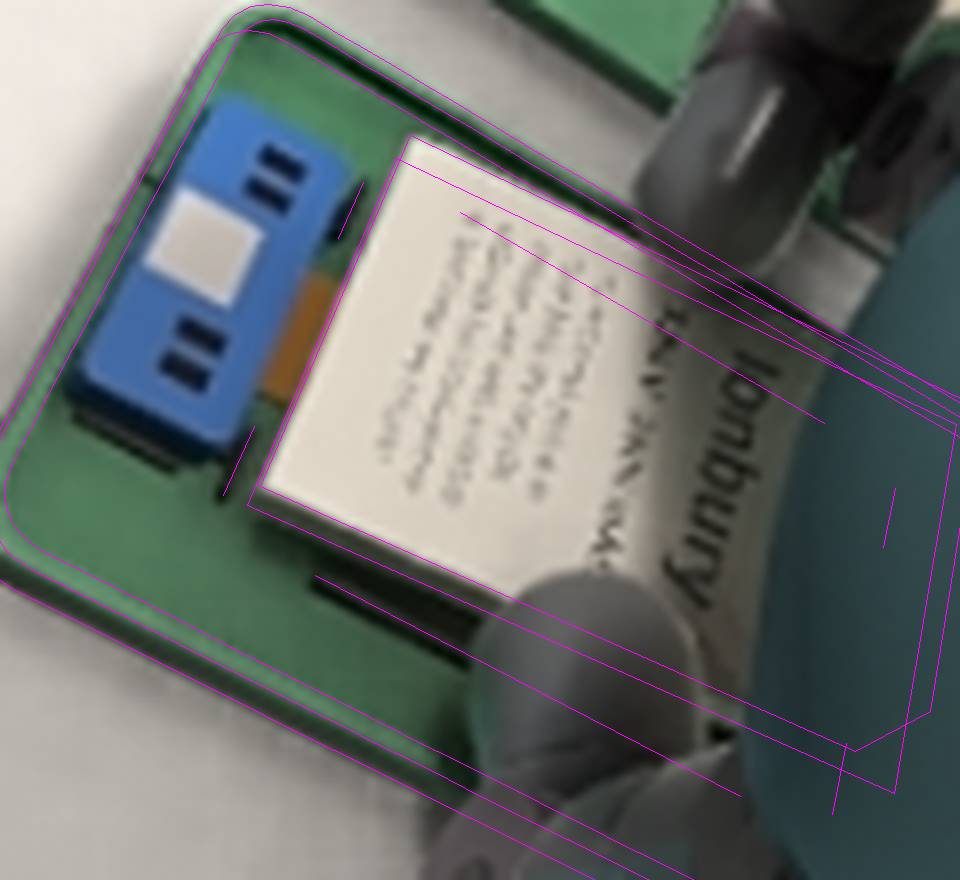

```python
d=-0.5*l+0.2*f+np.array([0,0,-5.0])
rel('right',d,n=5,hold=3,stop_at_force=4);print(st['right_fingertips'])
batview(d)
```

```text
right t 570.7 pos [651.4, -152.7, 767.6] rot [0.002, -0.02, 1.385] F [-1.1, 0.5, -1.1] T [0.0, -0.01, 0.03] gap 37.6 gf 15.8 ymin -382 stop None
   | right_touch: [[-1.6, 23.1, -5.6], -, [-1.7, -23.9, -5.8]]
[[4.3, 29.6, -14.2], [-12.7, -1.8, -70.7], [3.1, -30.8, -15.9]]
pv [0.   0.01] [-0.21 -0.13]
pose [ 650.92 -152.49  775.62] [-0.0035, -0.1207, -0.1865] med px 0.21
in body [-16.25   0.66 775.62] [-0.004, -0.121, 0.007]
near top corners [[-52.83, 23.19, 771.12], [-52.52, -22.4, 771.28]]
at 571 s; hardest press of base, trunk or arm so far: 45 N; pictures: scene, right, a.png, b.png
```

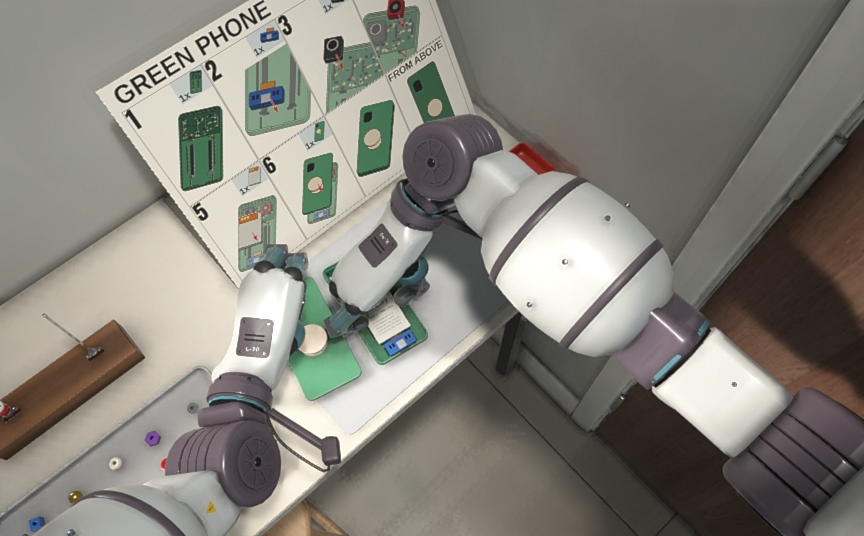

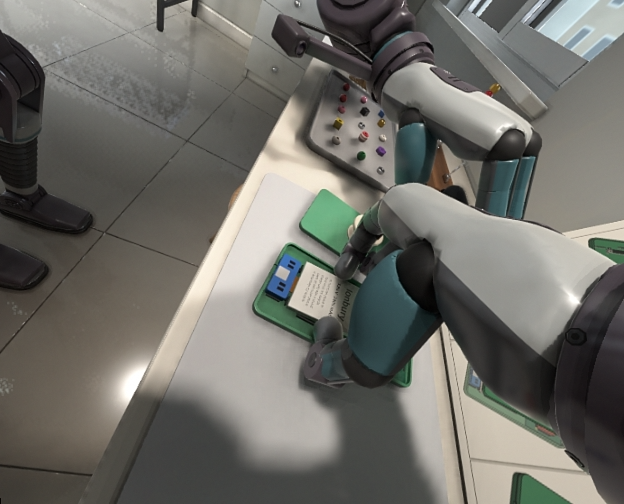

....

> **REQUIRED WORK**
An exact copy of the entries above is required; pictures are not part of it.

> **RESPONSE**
```python
d=-0.5*l+0.2*f+np.array([0,0,-5.0])
rel('right',d,n=5,hold=3,stop_at_force=4);print(st['right_fingertips'])
batview(d)
```

```text
right t 570.7 pos [651.4, -152.7, 767.6] rot [0.002, -0.02, 1.385] F [-1.1, 0.5, -1.1] T [0.0, -0.01, 0.03] gap 37.6 gf 15.8 ymin -382 stop None
   | right_touch: [[-1.6, 23.1, -5.6], -, [-1.7, -23.9, -5.8]]
[[4.3, 29.6, -14.2], [-12.7, -1.8, -70.7], [3.1, -30.8, -15.9]]
pv [0.   0.01] [-0.21 -0.13]
pose [ 650.92 -152.49  775.62] [-0.0035, -0.1207, -0.1865] med px 0.21
in body [-16.25   0.66 775.62] [-0.004, -0.121, 0.007]
near top corners [[-52.83, 23.19, 771.12], [-52.52, -22.4, 771.28]]
at 571 s; hardest press of base, trunk or arm so far: 45 N; pictures: scene, right, a.png, b.png
```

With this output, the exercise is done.